Optimized placement of thermo-electric energy systems in city districts under uncertainty
Aachen / E.ON Energy Research Center (2019) [Book, Dissertation / PhD Thesis]
Page(s): 1 Online-Ressource (xxv, 149 Seiten) : Illustrationen, Diagramme
Cities, as large energy consumers, offer great potential for greenhouse gas emission reduction. Urban energy system planning is important to identify low-emission, cost-efficient solutions to contribute to global emission reduction aims. However, the planning process is challenging due to uncertainty. Conventional approaches to deal with uncertainty mainly use robust optimization or stochastic programming, which are computationally intensive on urban scale and might not support the identification of energy systems with reduced sensitivity to uncertainty. The subject of this thesis is to identify urban energy systems, which are less sensitive to uncertainty. An optimization framework is developed, which combines a genetic algorithm for optimized energy system placement with an economic and ecological uncertainty calculator. Demand-related, technical, and economic uncertainties are taken into account. The effect of different risk attitudes, from risk neutral to high risk-aversity, is analyzed. Results show that a reduction of economic and ecological uncertainty is possible but at the drawback of worse mean cost and emission values. The uncertainty reduction within the given case study is achieved by increasing the nominal power of the combined heat and power (CHP) units as well as the capacity of the thermal storage systems and decreasing photovoltaic (PV) area sizes.
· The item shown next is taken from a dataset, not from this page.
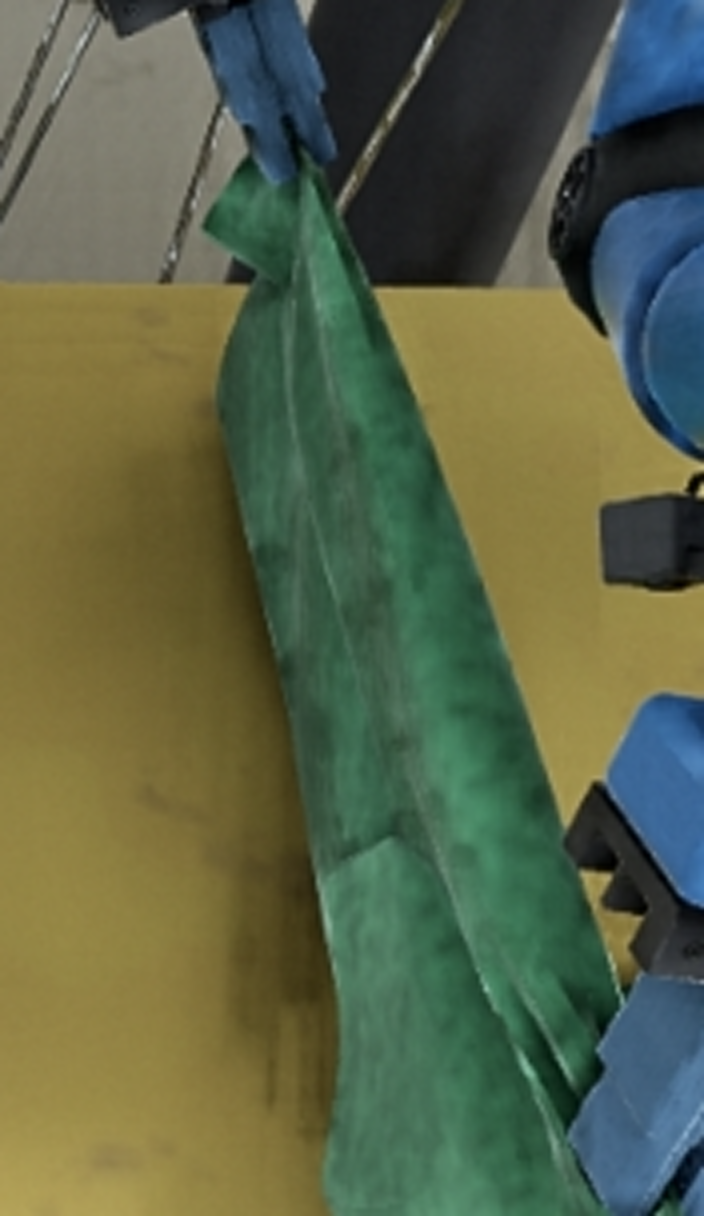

Boiler-PV combinations define cost-efficient results. CHP usage with local heating networks generates further emission reduction. Reference optimizations without uncertainty and the optimization with uncertainty lead to comparable results. However, not all reference optimization results perform well under uncertainty. While many small-scale CHP configurations have a pareto-optimal behavior for the reference scenario, they lead to suboptimal performance under uncertainty. The presented framework enables the identification of energy systems, which perform well under uncertainty. Moreover, it enables a reduction of economic and ecological uncertainty for different risk-attitudes. However, the optimization process turns out to be computationally intensive, too. Thus, a reference optimization without uncertainty should be preferred for applications with low availability of computational resources. Still, the presented method provides deeper insights into the economic and ecological uncertainty of urban energy systems.